Fort McMurray durch Brände weniger zerstört als gedacht

Die Regierungschefin von Kanadas Provinz Alberta, Rachel Notley, ist in die von schweren Waldbränden betroffene Stadt Fort McMurray gereist.

Fort McMurray durch Brände weniger zerstört als gedacht
Rcmp Alberta / Handout Fort McMurray durch Brände weniger zerstört als gedacht

Notley betrachtete vor Ort das Ausmaß der Schäden. Diese fielen demnach aber deutlich geringer aus als befürchtet. 90 Prozent des 80 000-Einwohner-Ortes sei gerettet worden, sagte Notley und dankte via Twitter allen Helfern.

Es sei ein Wunder, dass alle Bewohner in Sicherheit gebracht werden konnten, sagte sie nach einem Gang mit Feuerwehrleuten durch die fast verlassene Stadt. Zehntausende Menschen waren dort vor den Flammen geflohen, Tote und Verletzte gab es Behörden zufolge nicht.

Die in der Region seit gut einer Woche wütenden Brände hätten 2400 Gebäude zerstört, doch fast 25 000 seien intakt, darunter das Krankenhaus, Gemeindegebäude und Schulen. Damit sei die Zerstörung auch geringer als beim Brand um Slave Lake, der in Alberta im Jahr 2011 wütete.

«Diese Stadt war vor nur ein paar Tagen von einem Flammenmeer umgeben, aber Fort McMurray und die umliegenden Gemeinden wurden gerettet. Und sie werden wieder aufgebaut», teilte Notley auf Facebook mit. Nach einem Bericht des Senders CBC arbeiteten bereits rund 1500 Menschen daran, die Stadt wieder bewohnbar zu machen.

An eine Rückkehr sei für die Betroffenen momentan aber noch nicht zu denken. Das Feuer glimme noch an vielen Stellen, und die Brandbekämpfung gehe weiter.
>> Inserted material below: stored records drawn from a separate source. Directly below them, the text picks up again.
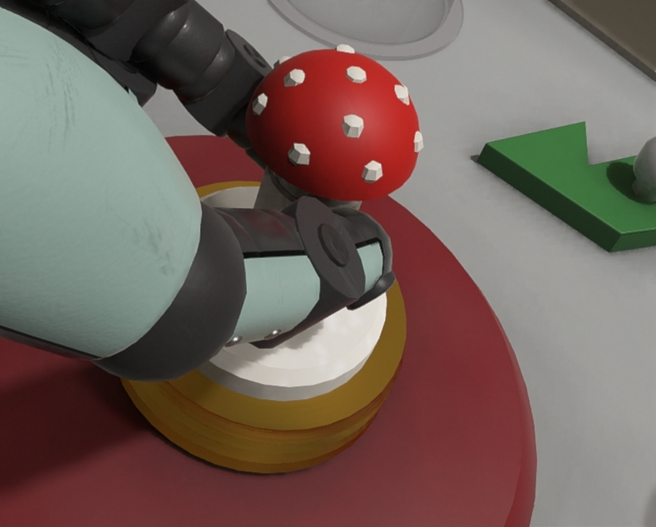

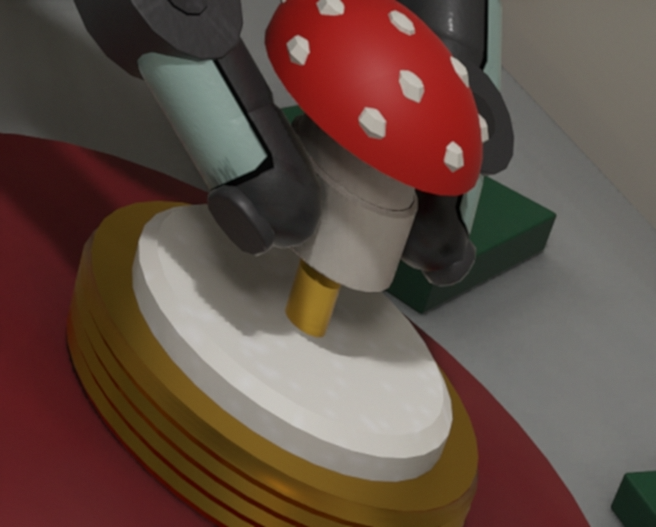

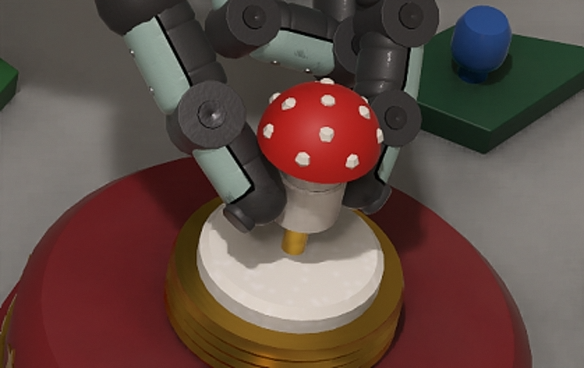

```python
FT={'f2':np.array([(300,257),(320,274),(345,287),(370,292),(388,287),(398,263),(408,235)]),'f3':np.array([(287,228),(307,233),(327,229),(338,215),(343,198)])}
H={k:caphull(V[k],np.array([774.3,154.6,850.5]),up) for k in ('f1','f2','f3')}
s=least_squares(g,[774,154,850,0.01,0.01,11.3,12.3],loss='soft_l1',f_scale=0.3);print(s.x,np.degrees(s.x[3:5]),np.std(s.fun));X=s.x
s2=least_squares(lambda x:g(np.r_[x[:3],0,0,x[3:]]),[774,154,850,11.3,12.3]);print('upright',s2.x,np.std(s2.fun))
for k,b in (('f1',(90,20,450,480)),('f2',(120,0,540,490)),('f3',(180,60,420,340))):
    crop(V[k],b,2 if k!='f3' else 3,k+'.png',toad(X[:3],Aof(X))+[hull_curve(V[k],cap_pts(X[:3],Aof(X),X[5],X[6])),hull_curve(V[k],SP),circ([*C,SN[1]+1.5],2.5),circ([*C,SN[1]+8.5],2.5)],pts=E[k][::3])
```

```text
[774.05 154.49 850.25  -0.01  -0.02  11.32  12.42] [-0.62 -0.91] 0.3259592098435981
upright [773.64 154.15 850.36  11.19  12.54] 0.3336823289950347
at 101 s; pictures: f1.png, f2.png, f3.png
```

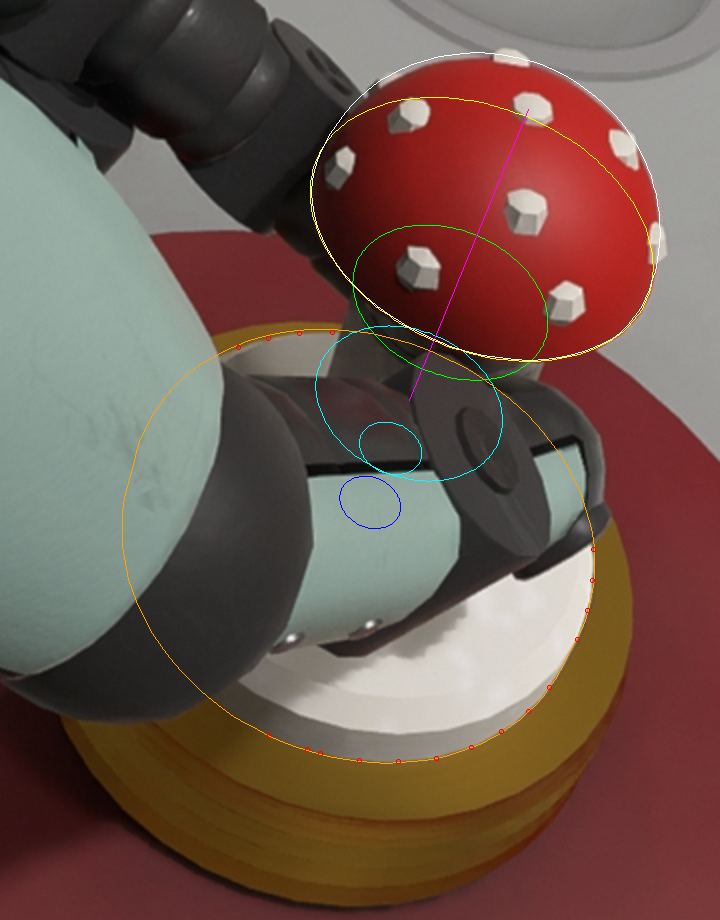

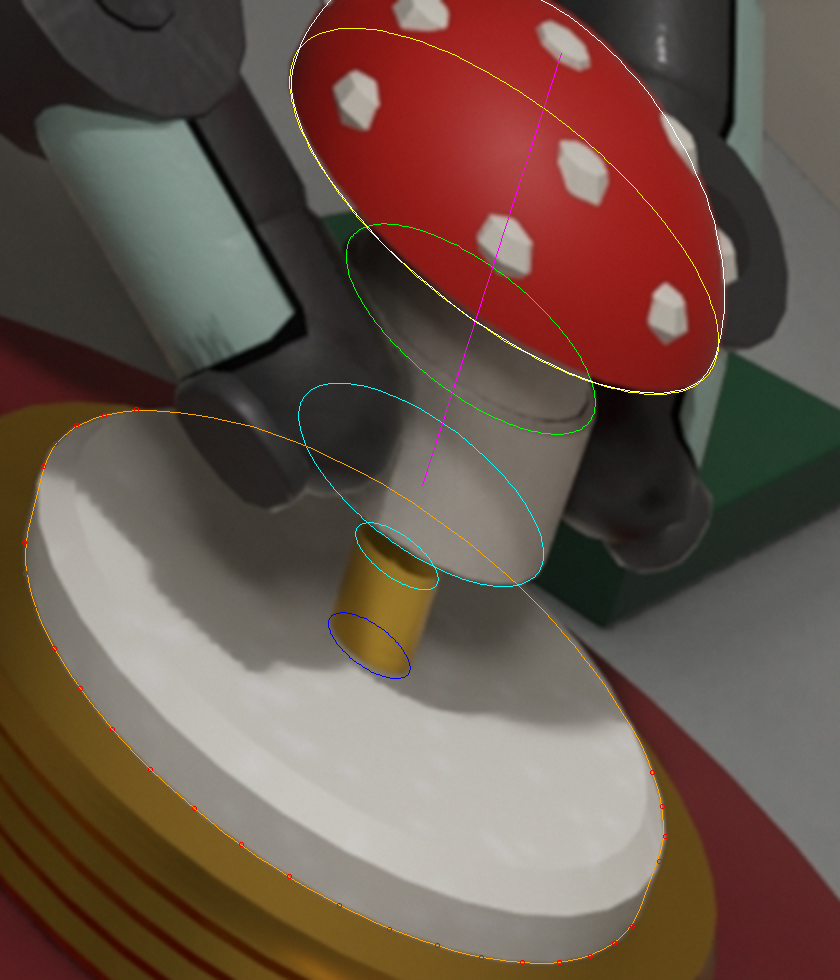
Außerdem seien Stromleitungen kaputt und Dienstleistungen wie Gas, Wasser, Abfallentsorgung und Gesundheitsversorgung müssten wiederhergestellt werden. Retter und Techniker hätten wochenlange Arbeiten vor sich.

Mittlerweile haben die Brände sich auf eine Fläche von 204 000 Hektar ausgebreitet, was mehr als der doppelten Größe Berlins entspricht. Sie sind noch etwa 30 Kilometer von der benachbarten Provinz Saskatchewan entfernt. Nach offiziellen Angaben waren zuletzt 700 Feuerwehrleute im Einsatz und weitere 300 auf dem Weg.